AFAICT, this is basically offering to let you give the company your surfing information so that spammers can stalk you around the web and target you with coupons for Viagra and Wristwatches instead of untargeted ads. The article says they might sell the ads to mortgage companies - but I already own a home, and therefore the mortgage companies *already* spam me with phone calls and snail mail about refinancing because the home ownership is public record, and if I actually *do* want to refinance, I want to go look at a website that has decent rate comparison information, which is the type of place they already advertise, and I also get more real and fake credit card junk mail than I need. If I want consumer electronics or gamer stuff, I'll go to websites about that that already carry appropriate ads.
Google Ads already tracks more information about me than I want, and I need to remember to log off of Google Gmail now that the Google Search pages remind me that they know who I am if I forget.

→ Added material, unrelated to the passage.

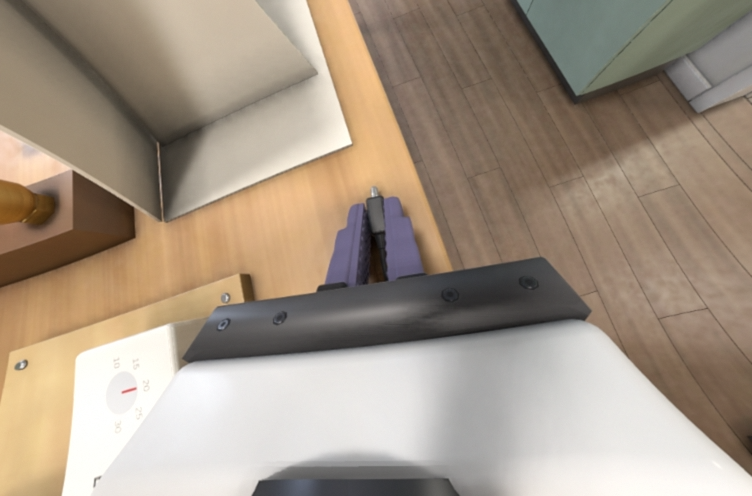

John Doe's a valid name, and General Delivery at least used to be a valid address, though I don't know if the Post Office would still actually give me John Doe's mail without me showing ID. I don't mind them having my city's name, and the zipcode for the downtown post office is close enough for demographic use.
It's still a fair tradeoff for the grocery store - they get to learn whether running a sale on chicken means they should mark up the prices of barbeque sauce or beer or white wine or tortillas, and they give me my discount at the checkout counter, and if they do try to mail me coupons, I don't get them, but it's no big deal (especially since that's usually for a turkey at Thanksgiving, and they've probably noticed by now that this John Doe never buys meat...)

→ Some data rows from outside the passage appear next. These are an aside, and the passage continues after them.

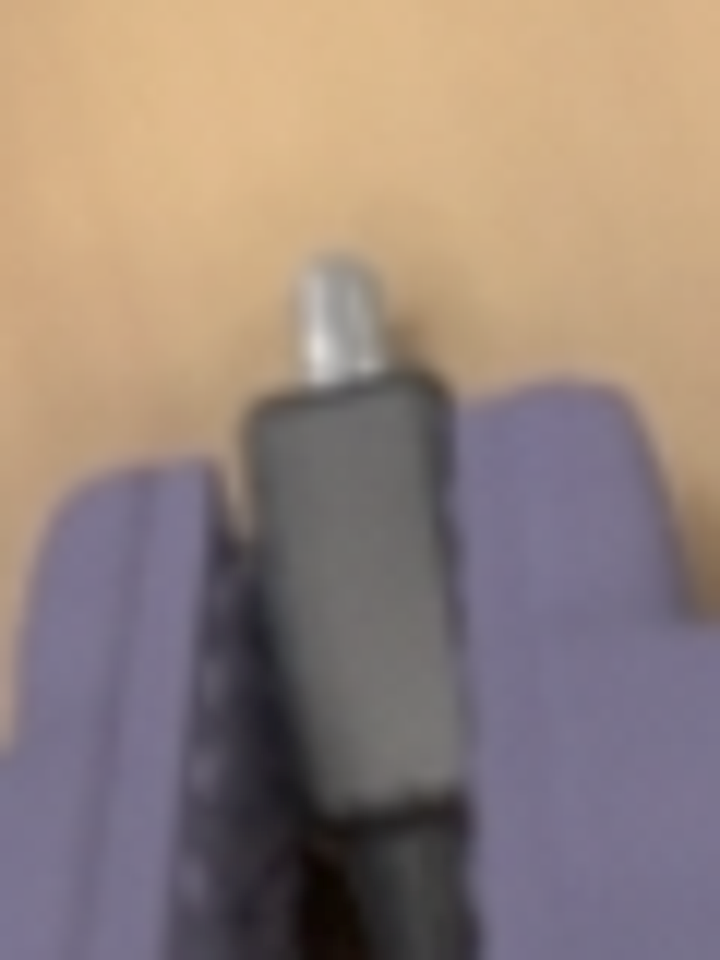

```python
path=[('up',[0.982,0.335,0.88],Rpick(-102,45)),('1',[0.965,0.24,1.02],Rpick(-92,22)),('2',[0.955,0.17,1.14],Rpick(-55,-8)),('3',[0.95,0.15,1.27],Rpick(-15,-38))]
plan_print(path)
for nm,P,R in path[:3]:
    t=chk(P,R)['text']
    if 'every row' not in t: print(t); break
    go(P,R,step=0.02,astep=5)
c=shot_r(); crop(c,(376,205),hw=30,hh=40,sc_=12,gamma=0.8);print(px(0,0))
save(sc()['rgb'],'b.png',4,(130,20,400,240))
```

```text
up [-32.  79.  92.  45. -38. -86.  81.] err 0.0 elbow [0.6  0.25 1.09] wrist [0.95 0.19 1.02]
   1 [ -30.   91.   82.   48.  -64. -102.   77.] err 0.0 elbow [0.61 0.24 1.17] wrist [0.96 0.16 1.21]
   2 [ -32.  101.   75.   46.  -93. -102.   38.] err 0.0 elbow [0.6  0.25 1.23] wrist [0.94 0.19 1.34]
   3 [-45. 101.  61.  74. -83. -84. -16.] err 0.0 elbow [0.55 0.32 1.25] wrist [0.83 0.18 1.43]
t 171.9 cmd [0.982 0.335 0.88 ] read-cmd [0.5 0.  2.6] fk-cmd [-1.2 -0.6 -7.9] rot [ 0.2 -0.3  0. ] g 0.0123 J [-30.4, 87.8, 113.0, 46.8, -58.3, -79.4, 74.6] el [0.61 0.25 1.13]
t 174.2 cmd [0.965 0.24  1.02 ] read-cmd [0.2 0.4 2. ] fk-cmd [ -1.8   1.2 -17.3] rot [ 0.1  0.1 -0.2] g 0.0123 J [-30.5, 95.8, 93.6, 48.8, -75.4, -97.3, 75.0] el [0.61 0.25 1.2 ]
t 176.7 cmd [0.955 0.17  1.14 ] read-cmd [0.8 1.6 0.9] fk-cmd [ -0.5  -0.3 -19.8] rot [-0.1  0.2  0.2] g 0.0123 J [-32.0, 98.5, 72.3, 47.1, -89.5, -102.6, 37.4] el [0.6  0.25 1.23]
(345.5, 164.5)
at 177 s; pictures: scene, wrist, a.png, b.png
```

The search engine problem is really just Deep Linking all over again, plus a bit of ranting about prices of ads, and as you say, TFA's author really doesn't have a clue - if you think search engines are leaching value from your site, because of your site's business model, adapt your site to take advantage of the search engines instead of whining. (A classic Deep Linking issue was one Scottish newspaper wrapping its header and advertising frames around another newspaper's story without giving the other newspaper credit, and there's also the popular problem of linking to pictures or text without taking the reader to the login page.) robots.txt is a fairly crude approach, which was mainly useful for keeping early search engines from overwhelming your web server and making it easier to keep some content semi-private. But if you *want* to cooperate with the search engines, you can be a bit more sophisticated in how you respond to requests, so that the search engines can find things you want to find while letting you have some control over what the reader sees.

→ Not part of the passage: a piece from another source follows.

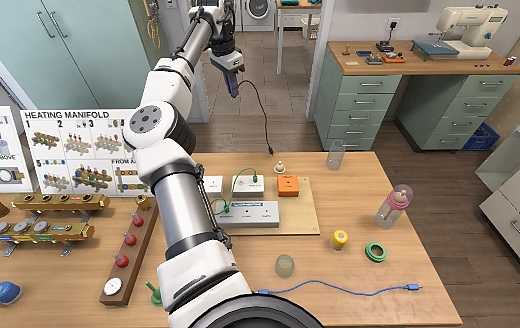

* HTTP-REFERER tells you what web page had the URL that pointed to your site. This lets you do things like pointing visitors from search engines to your front-door page while letting links from your own site access the content directly. So for instance your front door might have a registration link, or might have an index to the cool stuff on your site plus some ads and a "click here to get the page you wanted" link so that your advertisers get real click-through data instead of the readers always reading cached versions. Or maybe HTTP requests from Google and Yahoo get the version of your page with a frame of advertising, raw text, and a "See the version with the pictures here" pointer.
* CGI scripts are a very popular way to handle URLs, especially for news sites. You get a lot of control there over what the recipient gets, and can do different things for humans and robots.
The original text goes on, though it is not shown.